Die Episode "Hard Time" (dt. Strafzyklen) aus der 4. Staffel von Deep Space Nine steht inhaltlich in keinem Zusammenhang mit einer anderen Episode aus Star Trek, man kann sie also vollkommen ohne Vorwissen genießen. Keine Klingonen, keine Cardassianer, kein Dominion.
Dafür eine herrliche und unfassbar tief zu Herzen gehende Charakterschau von Chief O'Brien, wundervoll dargestellt von Colm Meaney.
Statt jemanden für ein Verbrechen hinzurichten oder jahrelang wegzusperren, hat das ausgebuffte und paranoide Volk der Agrathi aus dem Gammaquadranten die Methode entwickelt, künstliche Erinnerungen einer jahrelangen und entbehrungsreichen Haft im Zuchthaus in das Gedächtnis des Delinquenten zu implantieren. Das ist ressourcenschonend und genauso effizient.
Dummerweise kann das schon für lächerliche Vergehen passieren, wie etwa zu viele technische Fragen stellen, wie unser neugieriger Chefingenieur O'Brien.

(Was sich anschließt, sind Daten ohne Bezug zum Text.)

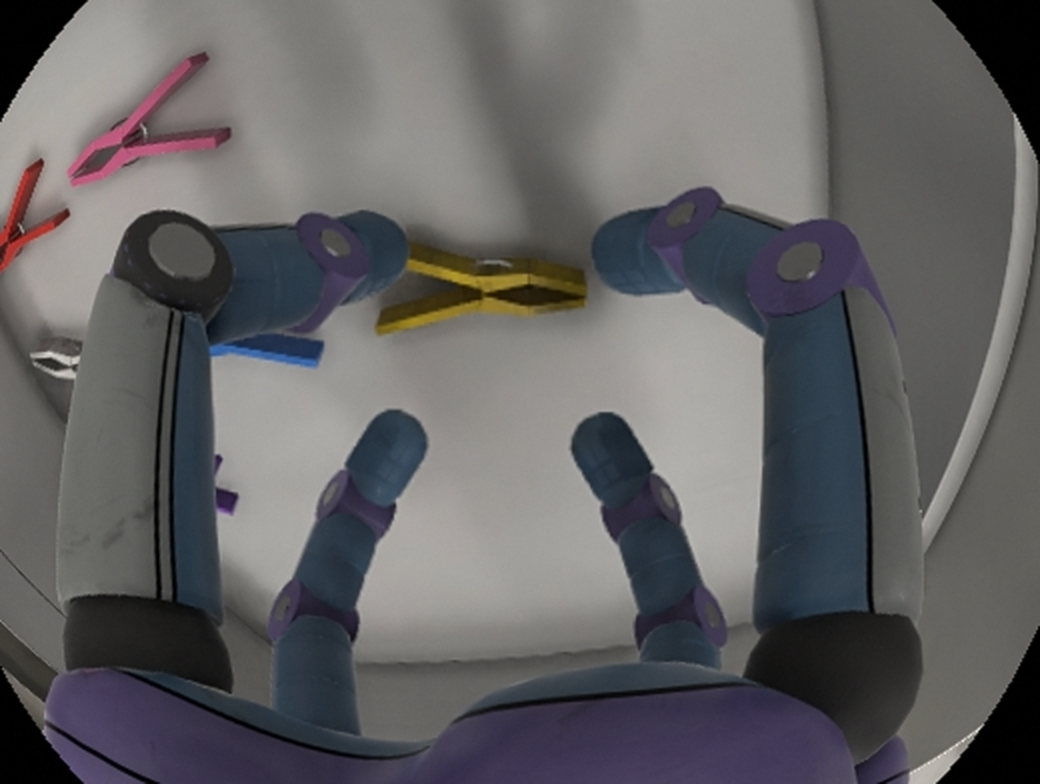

Für den Zuschauer sind nur einige Tage vergangen, für O'Brien aber mehrere Jahrzehnte eingesperrt in einem dunklen Loch ohne Nahrung oder Möglichkeiten, sich zu waschen. Dazu ein etwas exzentrischer, aber grundsätzlich liebenswerter Zellengenosse, über dessen weiteres Schicksal ich hier nicht zu viel verraten möchte.
Vom Stil erinnert diese unfassbar traurige und düstere Episode an "The Inner Light" (dt. "Das zweite Leben") aus der 5. Staffel von Next Generation, nur mit einem sehr dunklen Unterton.

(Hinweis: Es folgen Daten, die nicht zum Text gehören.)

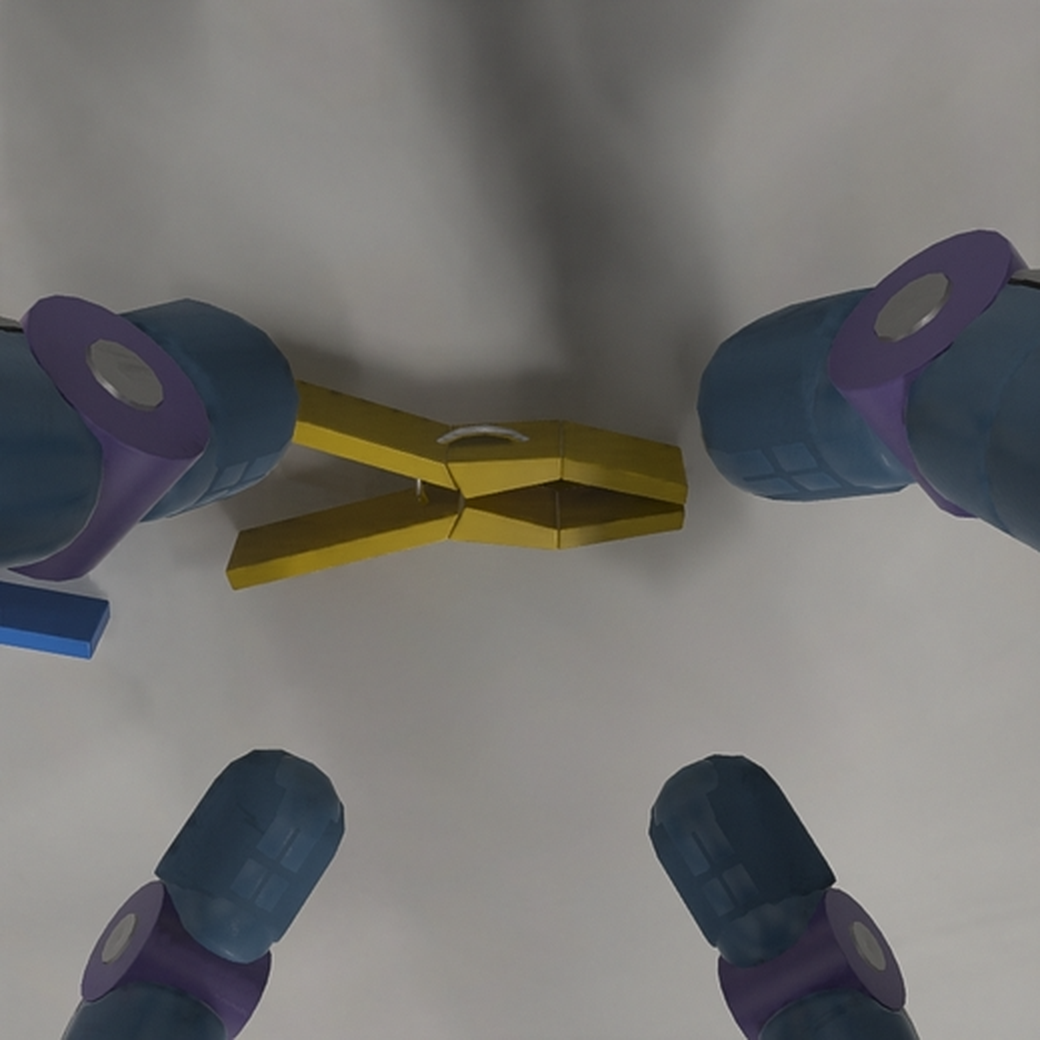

An den künstlichen Erinnerungen an seine Haft droht O'Brien zu zerbrechen, schläft statt im Bett seiner Frau eingekauert auf dem Boden, schnappt sich Fragmente des Mittagessens vom Teller und wickelt sie in eine Serviette, blafft seine Frau und seine Tochter an und ist generell vollkommen am Boden zerstört über Dinge, die er eigentlich nie wirklich erlebt hat, für ihn aber vollkommen real waren.
Die Handlung findet auf zwei Ebenen statt: Im verranzten Drecksloch von Knast ohne Nahrung und Zerstreuung und in der "Wiedereingliederung" in den Alltag auf der Station mit den resultierenden Konflikten eines seelisch zerbrochenen Mannes.

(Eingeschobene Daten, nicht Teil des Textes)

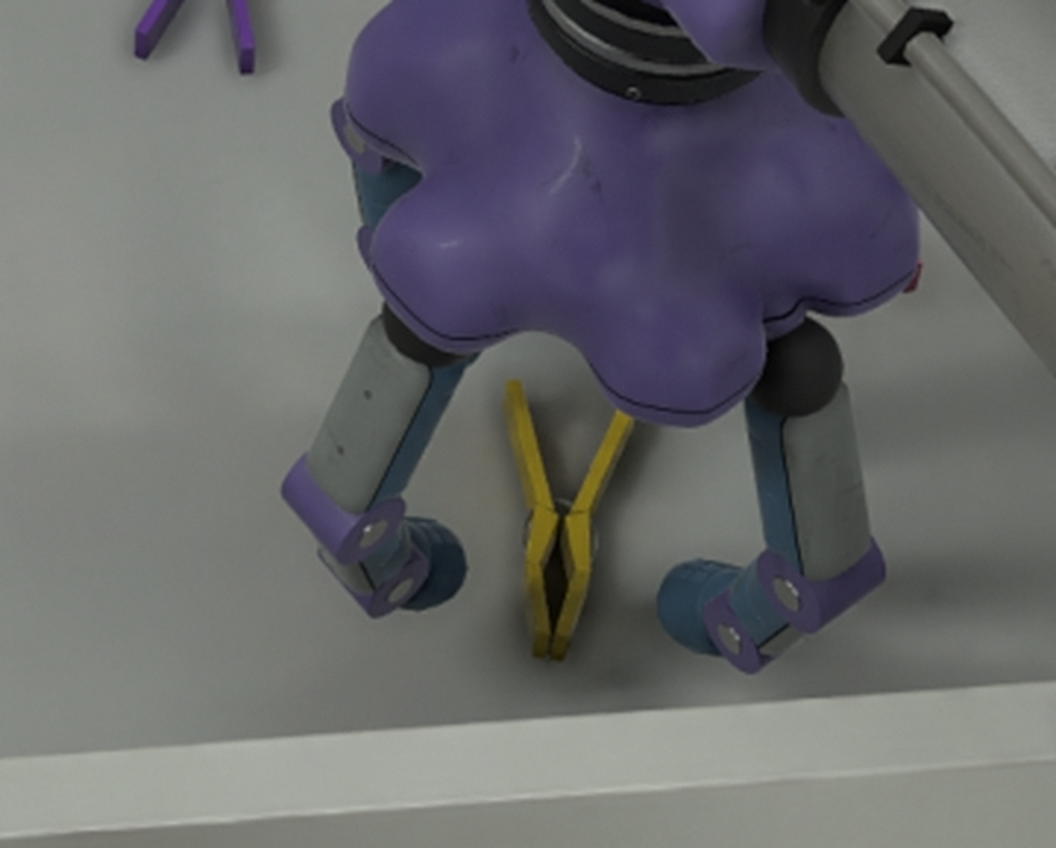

Jede Sekunde dieser Episode nimmt einen Gefangen und zieht einen in seinen Bann, O'Brien scheint bei Deep Space Nine wirklich der Charakter zu sein, der am meisten Scheiße fressen musste (siehe die vorangegangenen Episoden "Das Harvester Desaster", "Das Tribunal", "O'Briens Identität", "Das Paradiesexperiment", "Der Visionär") und psychisch und physisch wirklich mehr einstecken musste, als jeder andere zentrale Charakter der Serie.
Das Ende ist wirklich herzzerreißend und man hat einen Klos im Hals.
Die musikalische Untermalung ist ergreifend, Spezialeffekte absolut Mangelware (braucht es hier auch gar nicht) und die Schauspielerische Leistung von Colm Meaney überragend.